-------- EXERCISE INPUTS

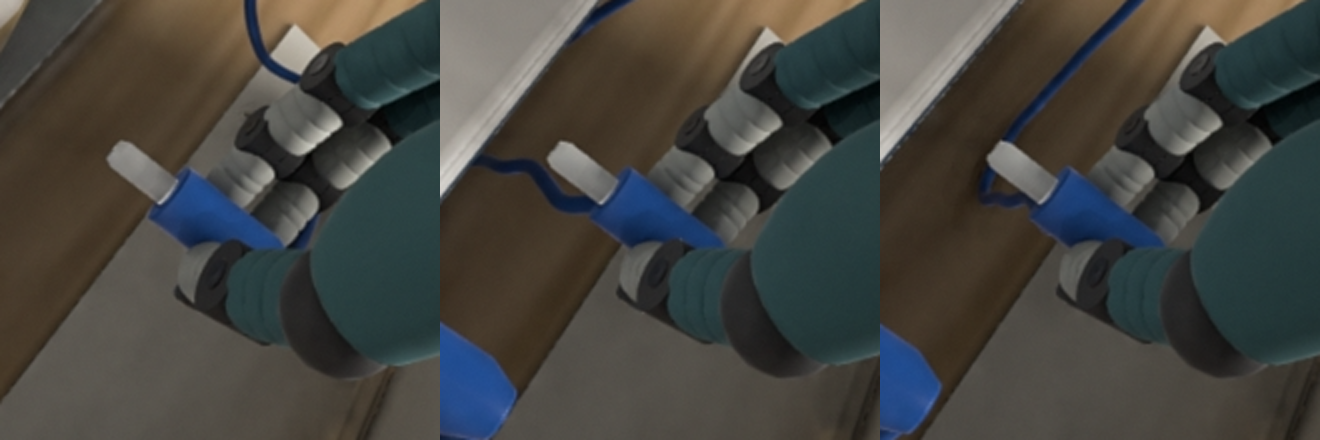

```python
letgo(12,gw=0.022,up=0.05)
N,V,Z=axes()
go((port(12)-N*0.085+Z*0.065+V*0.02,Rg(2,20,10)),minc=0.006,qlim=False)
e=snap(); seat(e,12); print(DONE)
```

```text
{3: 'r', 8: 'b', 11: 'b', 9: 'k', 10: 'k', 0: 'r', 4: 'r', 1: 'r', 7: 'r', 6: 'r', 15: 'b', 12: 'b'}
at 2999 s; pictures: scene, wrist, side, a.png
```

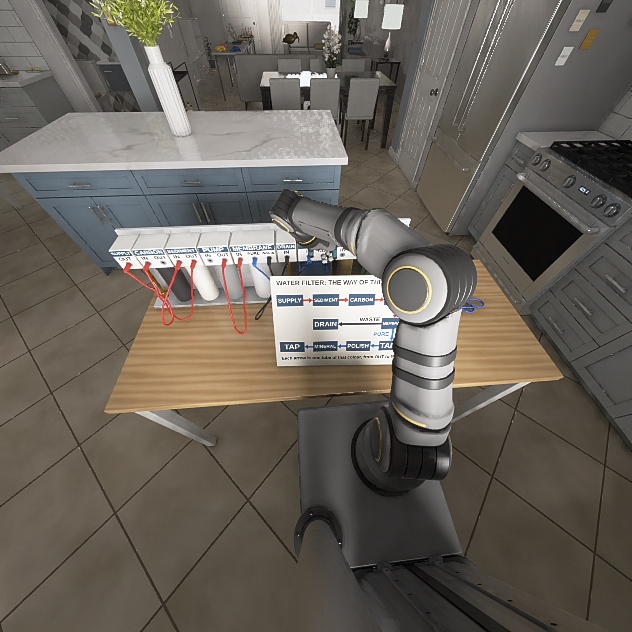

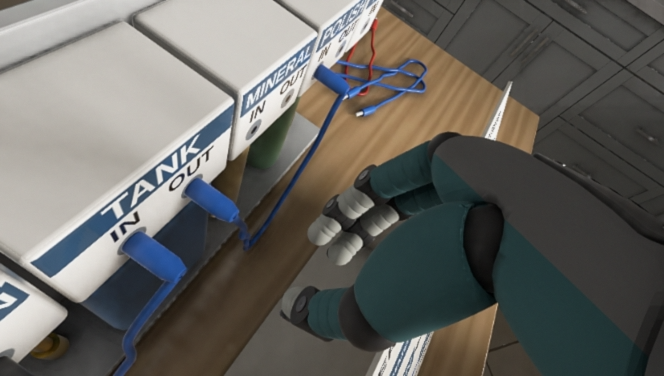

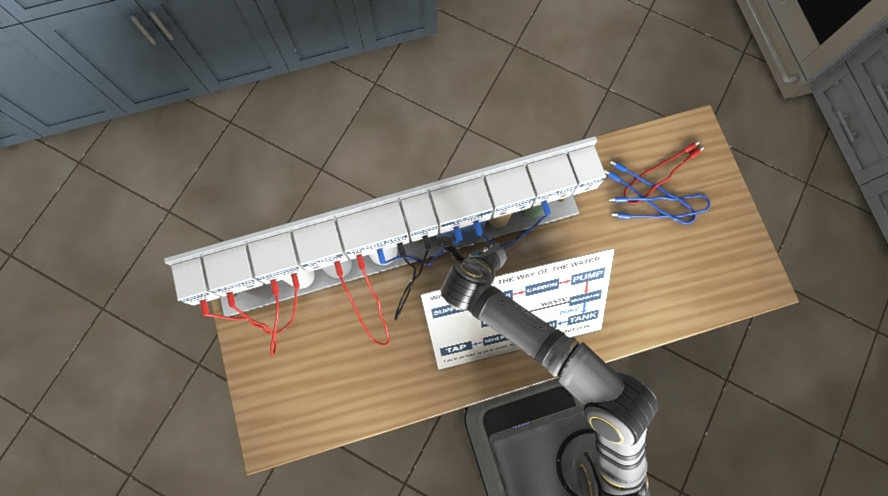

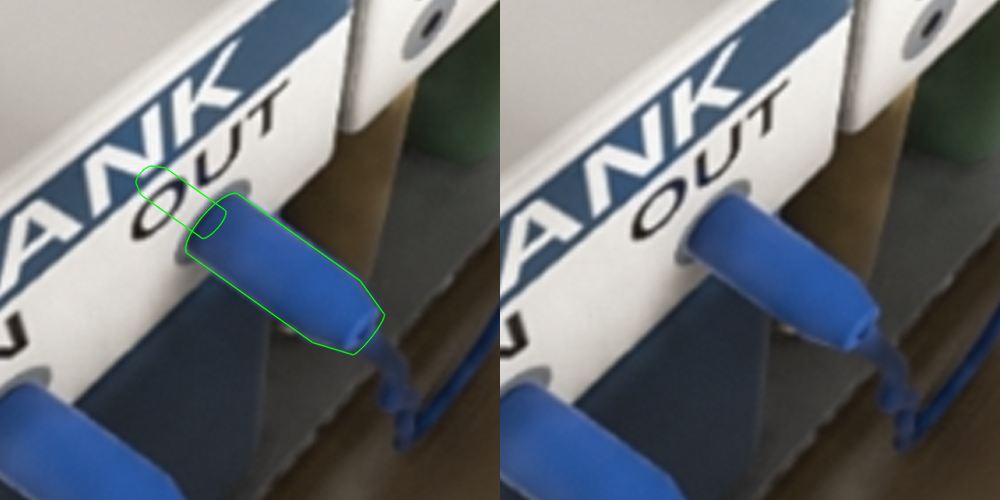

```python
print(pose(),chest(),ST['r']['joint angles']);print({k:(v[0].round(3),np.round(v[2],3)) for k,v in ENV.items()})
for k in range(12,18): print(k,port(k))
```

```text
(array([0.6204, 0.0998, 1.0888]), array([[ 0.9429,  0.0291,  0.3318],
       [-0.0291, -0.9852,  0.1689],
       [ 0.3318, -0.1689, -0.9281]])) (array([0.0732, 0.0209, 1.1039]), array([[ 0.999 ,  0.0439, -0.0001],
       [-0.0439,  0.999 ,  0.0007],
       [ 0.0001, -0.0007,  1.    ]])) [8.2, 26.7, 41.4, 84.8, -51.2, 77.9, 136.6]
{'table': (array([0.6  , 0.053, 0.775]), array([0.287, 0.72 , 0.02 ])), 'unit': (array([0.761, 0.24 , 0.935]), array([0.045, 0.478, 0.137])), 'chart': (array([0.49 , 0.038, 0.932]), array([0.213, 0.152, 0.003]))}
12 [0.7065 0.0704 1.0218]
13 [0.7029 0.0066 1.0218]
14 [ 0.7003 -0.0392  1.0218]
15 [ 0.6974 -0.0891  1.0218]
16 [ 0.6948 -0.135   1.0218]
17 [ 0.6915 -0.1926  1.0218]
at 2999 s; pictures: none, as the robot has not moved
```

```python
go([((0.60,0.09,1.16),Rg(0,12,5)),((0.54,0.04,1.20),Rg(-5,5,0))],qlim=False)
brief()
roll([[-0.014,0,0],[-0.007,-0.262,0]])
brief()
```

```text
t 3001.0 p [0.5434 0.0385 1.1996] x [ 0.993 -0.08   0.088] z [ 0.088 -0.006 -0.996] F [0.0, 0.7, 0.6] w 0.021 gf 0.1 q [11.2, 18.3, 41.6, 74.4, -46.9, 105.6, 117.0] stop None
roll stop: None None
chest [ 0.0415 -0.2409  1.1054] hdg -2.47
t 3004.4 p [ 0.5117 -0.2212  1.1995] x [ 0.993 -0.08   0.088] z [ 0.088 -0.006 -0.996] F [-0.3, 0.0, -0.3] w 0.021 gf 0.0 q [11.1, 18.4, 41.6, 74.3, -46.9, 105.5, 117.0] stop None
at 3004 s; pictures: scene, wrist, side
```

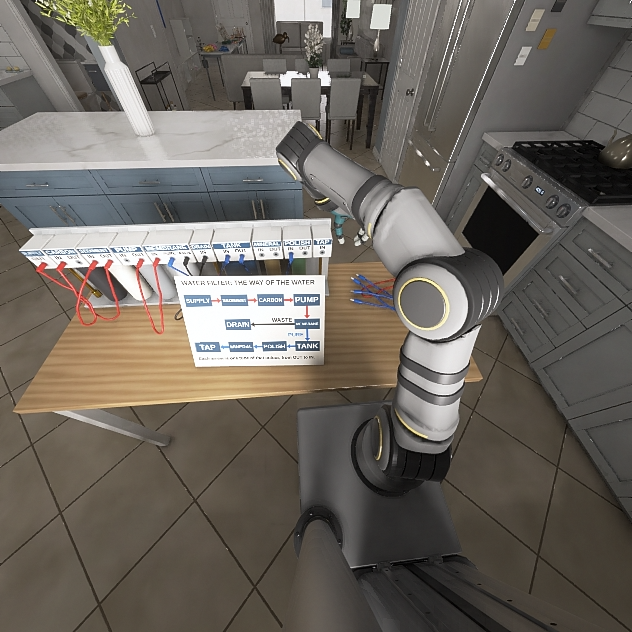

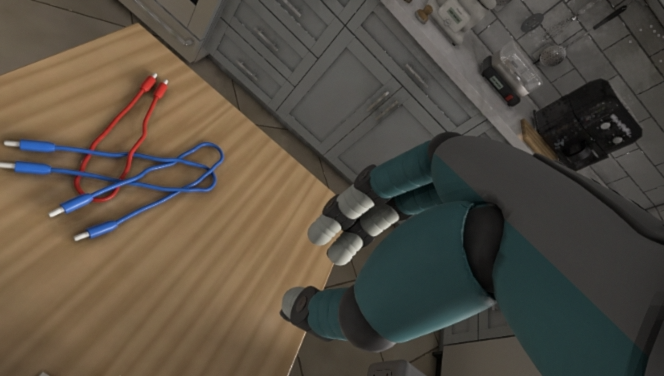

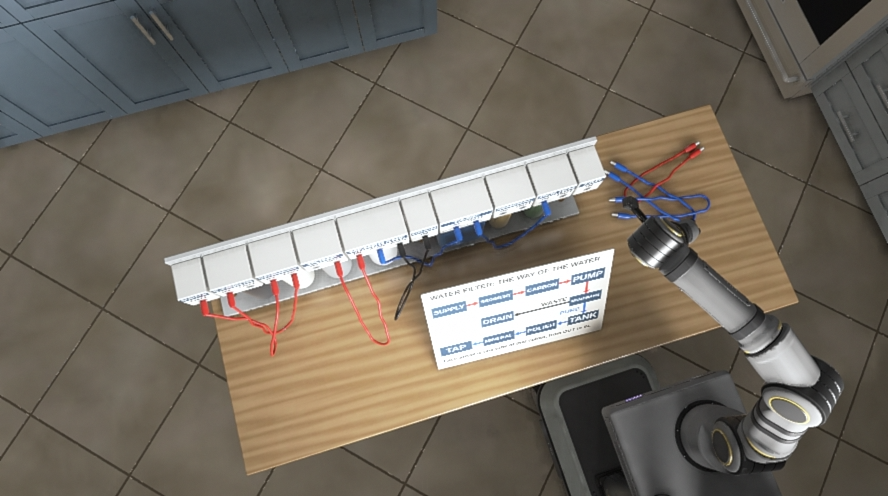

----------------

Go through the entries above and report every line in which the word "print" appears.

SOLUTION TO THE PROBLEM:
e=snap(); seat(e,12); print(DONE)
print(pose(),chest(),ST['r']['joint angles']);print({k:(v[0].round(3),np.round(v[2],3)) for k,v in ENV.items()})
for k in range(12,18): print(k,port(k))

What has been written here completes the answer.